Are we eschewing natural childbirth at our peril? So argues former Ms. editor Jennifer Block, who has sold, via Elizabeth Kaplan, a book to Marnie Cochran at Da Capo about the medical and psychological dangers of delivering unnaturally. "In asking why childbirth is currently treated like an emergency instead of an emergence, it challenges the assumption that c-sections, inductions, and epidurals are to be equated with medical progress." The publisher hopes to make it a big title when it brings it out in spring 2007. In a world now littered with Smashed, Juiced, Playedand other monolexical titles, this book may have the best yet: Pushed.

And on the Subjects of Ends and Births...

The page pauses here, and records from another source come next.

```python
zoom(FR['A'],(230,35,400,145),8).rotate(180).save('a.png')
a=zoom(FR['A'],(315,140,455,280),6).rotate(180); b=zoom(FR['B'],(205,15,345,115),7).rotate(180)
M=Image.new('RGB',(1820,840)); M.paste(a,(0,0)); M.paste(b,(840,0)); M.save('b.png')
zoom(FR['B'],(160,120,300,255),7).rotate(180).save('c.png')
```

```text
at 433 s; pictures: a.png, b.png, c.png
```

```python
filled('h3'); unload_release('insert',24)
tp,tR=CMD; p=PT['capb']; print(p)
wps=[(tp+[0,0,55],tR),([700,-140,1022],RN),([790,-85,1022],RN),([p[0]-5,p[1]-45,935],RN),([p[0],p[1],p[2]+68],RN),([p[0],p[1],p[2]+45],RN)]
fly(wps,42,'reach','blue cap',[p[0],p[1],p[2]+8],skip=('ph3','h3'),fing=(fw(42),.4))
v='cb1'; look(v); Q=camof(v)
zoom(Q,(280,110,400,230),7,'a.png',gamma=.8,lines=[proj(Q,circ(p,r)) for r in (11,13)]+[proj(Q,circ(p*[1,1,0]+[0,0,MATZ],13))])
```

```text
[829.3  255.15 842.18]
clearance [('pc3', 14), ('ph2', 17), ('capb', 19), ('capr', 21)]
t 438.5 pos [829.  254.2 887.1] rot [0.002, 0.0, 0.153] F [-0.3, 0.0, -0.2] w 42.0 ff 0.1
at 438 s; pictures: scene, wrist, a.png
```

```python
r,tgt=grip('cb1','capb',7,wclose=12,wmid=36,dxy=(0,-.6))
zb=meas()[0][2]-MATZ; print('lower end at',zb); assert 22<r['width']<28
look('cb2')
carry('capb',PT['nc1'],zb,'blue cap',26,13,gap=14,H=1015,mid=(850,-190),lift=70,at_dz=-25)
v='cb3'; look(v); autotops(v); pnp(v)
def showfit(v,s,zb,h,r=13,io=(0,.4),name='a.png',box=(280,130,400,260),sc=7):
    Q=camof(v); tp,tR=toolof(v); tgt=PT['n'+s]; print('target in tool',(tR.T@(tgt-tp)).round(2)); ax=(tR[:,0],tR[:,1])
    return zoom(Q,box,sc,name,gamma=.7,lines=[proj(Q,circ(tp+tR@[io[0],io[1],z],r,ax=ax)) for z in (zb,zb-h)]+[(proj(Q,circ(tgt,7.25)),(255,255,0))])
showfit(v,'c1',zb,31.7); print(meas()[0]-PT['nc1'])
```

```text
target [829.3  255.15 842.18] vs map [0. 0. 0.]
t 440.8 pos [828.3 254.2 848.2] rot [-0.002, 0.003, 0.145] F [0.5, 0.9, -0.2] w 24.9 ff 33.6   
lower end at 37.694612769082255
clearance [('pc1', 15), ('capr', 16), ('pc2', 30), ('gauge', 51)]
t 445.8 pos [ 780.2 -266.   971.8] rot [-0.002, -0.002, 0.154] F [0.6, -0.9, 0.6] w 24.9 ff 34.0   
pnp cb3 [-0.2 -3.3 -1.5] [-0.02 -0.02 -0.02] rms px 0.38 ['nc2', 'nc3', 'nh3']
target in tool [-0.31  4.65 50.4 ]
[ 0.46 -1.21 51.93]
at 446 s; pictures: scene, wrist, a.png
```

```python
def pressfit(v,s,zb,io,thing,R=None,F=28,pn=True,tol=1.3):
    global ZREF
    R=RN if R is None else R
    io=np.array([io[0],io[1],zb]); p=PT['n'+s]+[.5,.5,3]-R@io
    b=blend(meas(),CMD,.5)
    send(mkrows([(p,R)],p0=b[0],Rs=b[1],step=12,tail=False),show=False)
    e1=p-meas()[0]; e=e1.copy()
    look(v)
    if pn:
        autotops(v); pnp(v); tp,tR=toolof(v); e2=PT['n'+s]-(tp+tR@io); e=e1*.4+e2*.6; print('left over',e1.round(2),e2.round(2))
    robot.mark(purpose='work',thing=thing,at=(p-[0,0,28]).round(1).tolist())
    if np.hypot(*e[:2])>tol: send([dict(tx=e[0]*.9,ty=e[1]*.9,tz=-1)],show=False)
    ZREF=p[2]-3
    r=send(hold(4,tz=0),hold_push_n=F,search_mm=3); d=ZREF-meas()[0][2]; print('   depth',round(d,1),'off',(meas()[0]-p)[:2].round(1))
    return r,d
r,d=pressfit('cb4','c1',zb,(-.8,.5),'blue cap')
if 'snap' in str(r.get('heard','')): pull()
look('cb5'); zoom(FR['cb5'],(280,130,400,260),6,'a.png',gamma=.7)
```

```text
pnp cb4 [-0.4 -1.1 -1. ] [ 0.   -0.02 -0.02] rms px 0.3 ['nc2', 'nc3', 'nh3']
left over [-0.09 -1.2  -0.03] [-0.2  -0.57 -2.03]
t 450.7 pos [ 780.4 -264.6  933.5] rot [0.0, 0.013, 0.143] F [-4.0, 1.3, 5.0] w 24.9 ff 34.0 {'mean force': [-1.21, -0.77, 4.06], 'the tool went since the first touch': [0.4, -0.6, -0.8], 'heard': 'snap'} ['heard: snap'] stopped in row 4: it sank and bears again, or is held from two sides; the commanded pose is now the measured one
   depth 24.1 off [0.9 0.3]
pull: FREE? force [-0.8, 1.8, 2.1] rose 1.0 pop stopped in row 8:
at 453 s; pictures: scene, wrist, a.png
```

It's been too short a period that we've had the privilege of writing this column—from the beginning of June to now, not even four months. Yet over this time, despite an alleged summer slowness, we've been able to cover deals involving Michael Crichton, Madeleine Albright, Al Franken, the country's best graphic novelists, Jane Leavy, Bernard Malamud's daughter, Jim Calhoun, a Jane Austen sequel, Roxanne Coady, Michael Tucker, Steve Fraser, Eric Boehlert, Chris Matthews and the Pink Panther (not necessarily in order of importance). We're leaving this column reluctantly, as a result of a job change, and we'll still be covering deals in our new role at Variety, so please keep in touch via the same e-mail address, szeitchik@reedbusiness.com. For coverage in this space, you'll want to talk to the thorough and clever Jason Anthony, whom you may recognize from our Hollywood Reader page, at PWDeals@earthlink.net. In the meantime, thanks for the tips, suggestions and readership that make this one of publishing's most enjoyable columns to write.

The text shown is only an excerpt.